The three new Gerakan vice-presidents (from left) Huang Cheng
Guan, Mah Siew Keong and Vijayaratnam
Vijayaratnam was not one of those politicians who only wanted to build relationships with reporters for the sake of publicity. I realised this when I met him at the Gerakan headquarters in Cheras during one of the party’s events. I had not seen him in a while, but he remembered me and asked me how I was.

A sense of humour

Besides being friendly, Vijayaratnam will definitely be remembered for his great sense of humour.


I once casually asked him how he was doing, and he laughingly replied out loud: “Good! My ministry’s making money, palm oil prices are increasing!”

To reporter V Vasudevan from the New Straits Times, Vijayaratnam “had a wicked sense of humour.”

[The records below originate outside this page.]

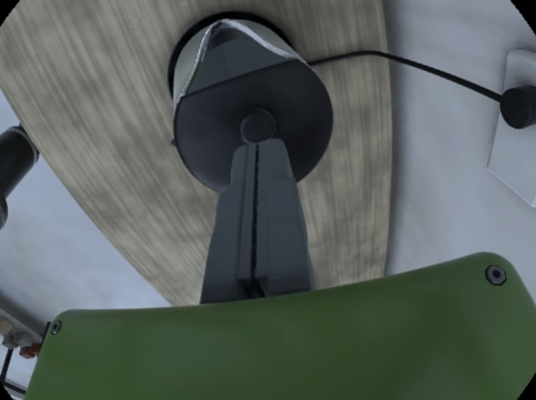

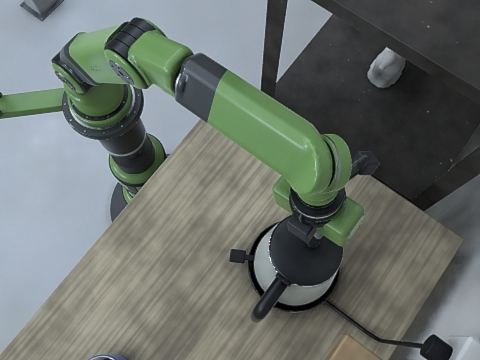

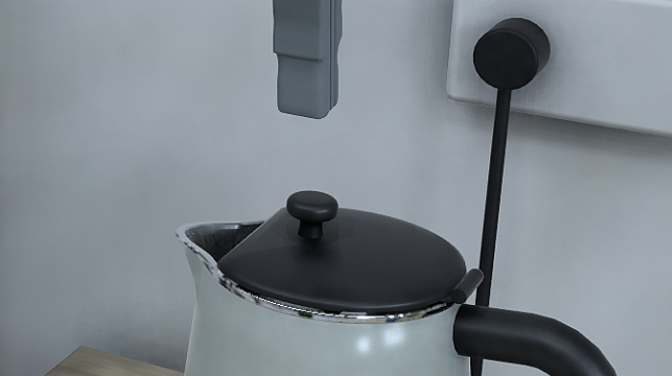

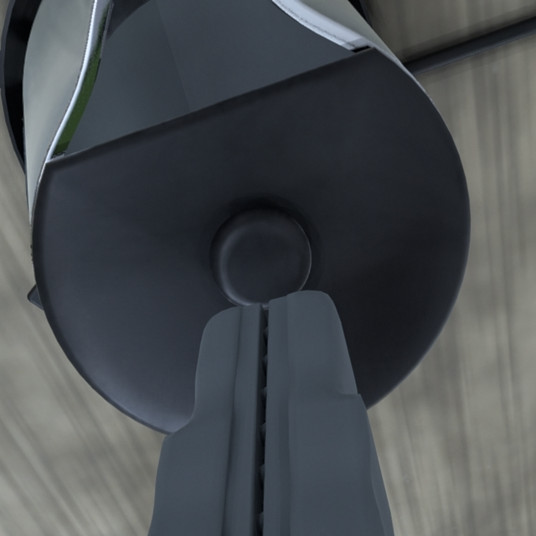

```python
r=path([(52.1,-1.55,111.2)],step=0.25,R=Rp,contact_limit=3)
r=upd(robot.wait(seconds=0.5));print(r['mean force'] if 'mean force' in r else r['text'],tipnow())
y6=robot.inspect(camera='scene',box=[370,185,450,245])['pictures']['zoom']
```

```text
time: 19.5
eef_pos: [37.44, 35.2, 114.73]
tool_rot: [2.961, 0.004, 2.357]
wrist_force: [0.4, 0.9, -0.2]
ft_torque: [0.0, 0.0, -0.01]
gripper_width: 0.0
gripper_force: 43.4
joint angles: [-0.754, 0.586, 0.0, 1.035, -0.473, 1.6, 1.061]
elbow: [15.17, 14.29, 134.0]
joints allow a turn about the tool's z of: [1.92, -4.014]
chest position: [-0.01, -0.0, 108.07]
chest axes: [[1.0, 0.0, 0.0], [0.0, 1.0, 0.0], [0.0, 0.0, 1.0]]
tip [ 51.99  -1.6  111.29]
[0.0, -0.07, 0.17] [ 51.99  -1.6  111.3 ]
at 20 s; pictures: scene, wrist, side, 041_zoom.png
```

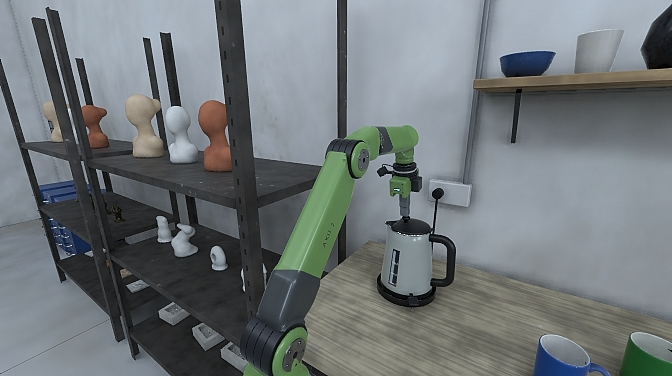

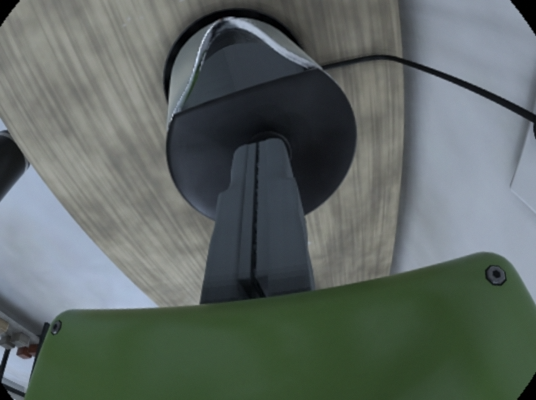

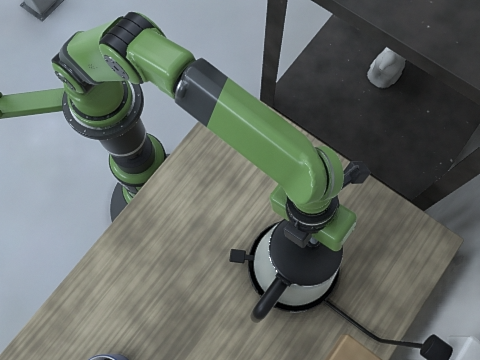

“We chatted a lot in the lobby. He complained about my teetotaller ways, and we often joked about the Ceylonese community, which we both are from,” recalls Vasudevan, who has been covering Parliament for a decade.

“He was a gregarious fellow. He did what he could for the media. [He was a] good man. Sad ending, though.”

Vijayaratnam, who died of multiple head injuries after falling from the third floor of his shop lot in Seremban, is survived by his wife T Anucia and four children. He will always be cherished in the thoughts of his family, party members, friends and reporters.